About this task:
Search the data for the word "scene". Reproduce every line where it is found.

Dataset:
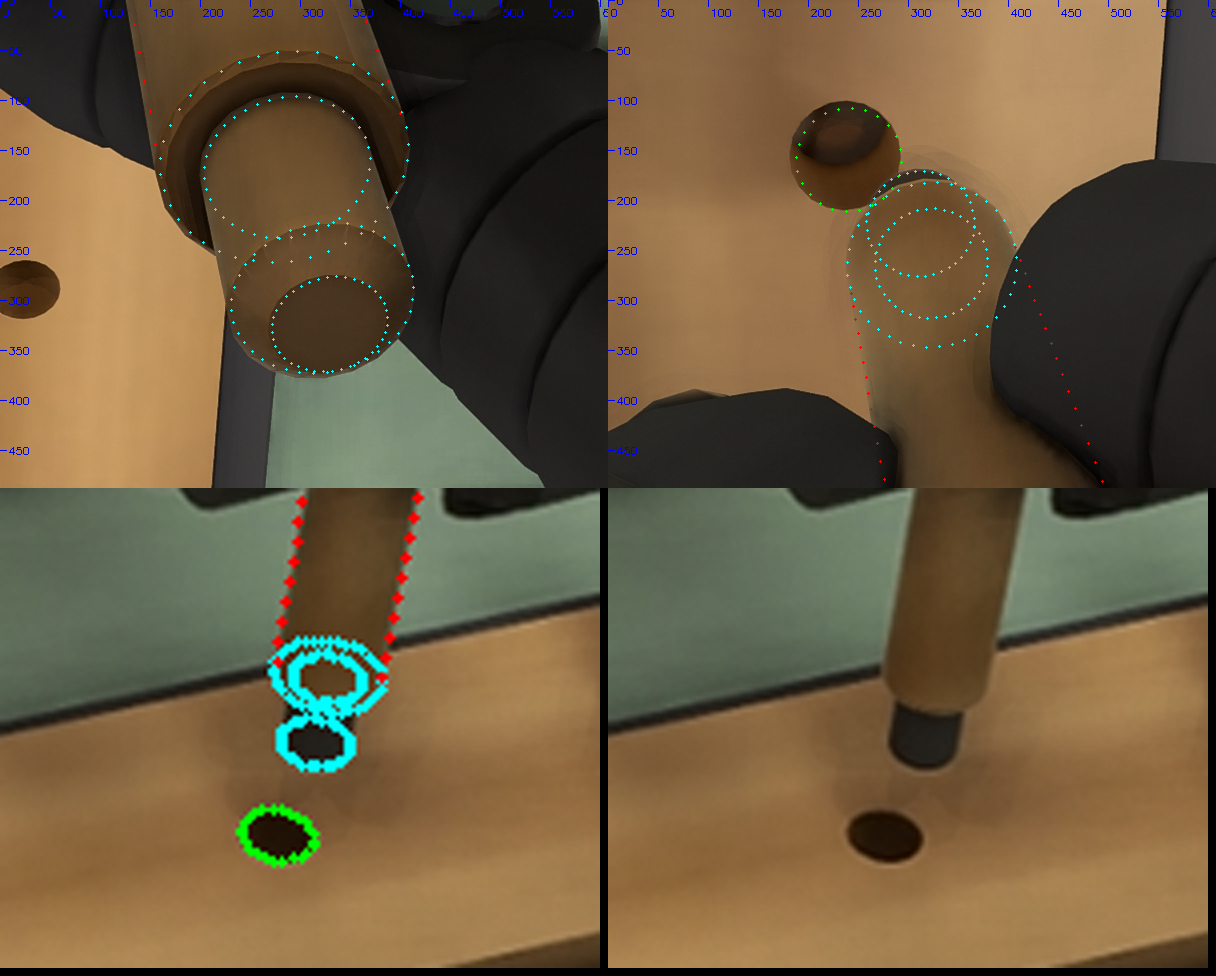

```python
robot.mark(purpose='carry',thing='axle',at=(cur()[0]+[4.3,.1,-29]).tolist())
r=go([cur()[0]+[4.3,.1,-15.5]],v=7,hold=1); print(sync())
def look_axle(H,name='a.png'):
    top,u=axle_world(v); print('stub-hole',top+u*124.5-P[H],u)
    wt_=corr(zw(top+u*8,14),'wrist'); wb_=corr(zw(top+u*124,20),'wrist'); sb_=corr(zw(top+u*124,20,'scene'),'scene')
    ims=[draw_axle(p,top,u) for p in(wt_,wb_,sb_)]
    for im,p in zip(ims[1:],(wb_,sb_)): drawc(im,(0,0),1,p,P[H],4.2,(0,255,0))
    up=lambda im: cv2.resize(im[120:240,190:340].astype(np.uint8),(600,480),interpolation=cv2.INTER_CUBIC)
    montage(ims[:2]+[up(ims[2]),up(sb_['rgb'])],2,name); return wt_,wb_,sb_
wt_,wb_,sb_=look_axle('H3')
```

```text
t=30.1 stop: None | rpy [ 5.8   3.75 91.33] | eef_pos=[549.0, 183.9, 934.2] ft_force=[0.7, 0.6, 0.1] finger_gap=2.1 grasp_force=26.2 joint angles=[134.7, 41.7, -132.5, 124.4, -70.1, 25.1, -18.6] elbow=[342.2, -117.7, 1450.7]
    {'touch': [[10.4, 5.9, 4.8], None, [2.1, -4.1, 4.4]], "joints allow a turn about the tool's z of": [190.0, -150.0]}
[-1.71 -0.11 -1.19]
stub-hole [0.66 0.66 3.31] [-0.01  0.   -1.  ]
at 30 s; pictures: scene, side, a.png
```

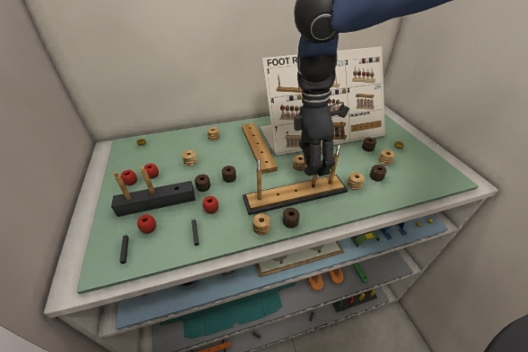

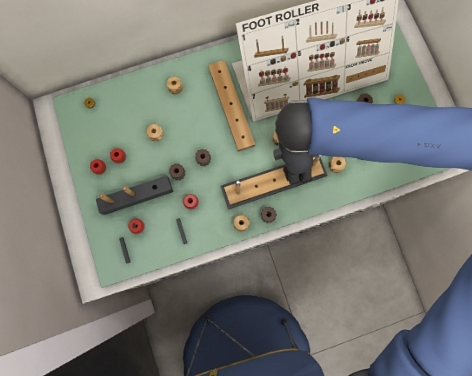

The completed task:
    wt_=corr(zw(top+u*8,14),'wrist'); wb_=corr(zw(top+u*124,20),'wrist'); sb_=corr(zw(top+u*124,20,'scene'),'scene')
at 30 s; pictures: scene, side, a.png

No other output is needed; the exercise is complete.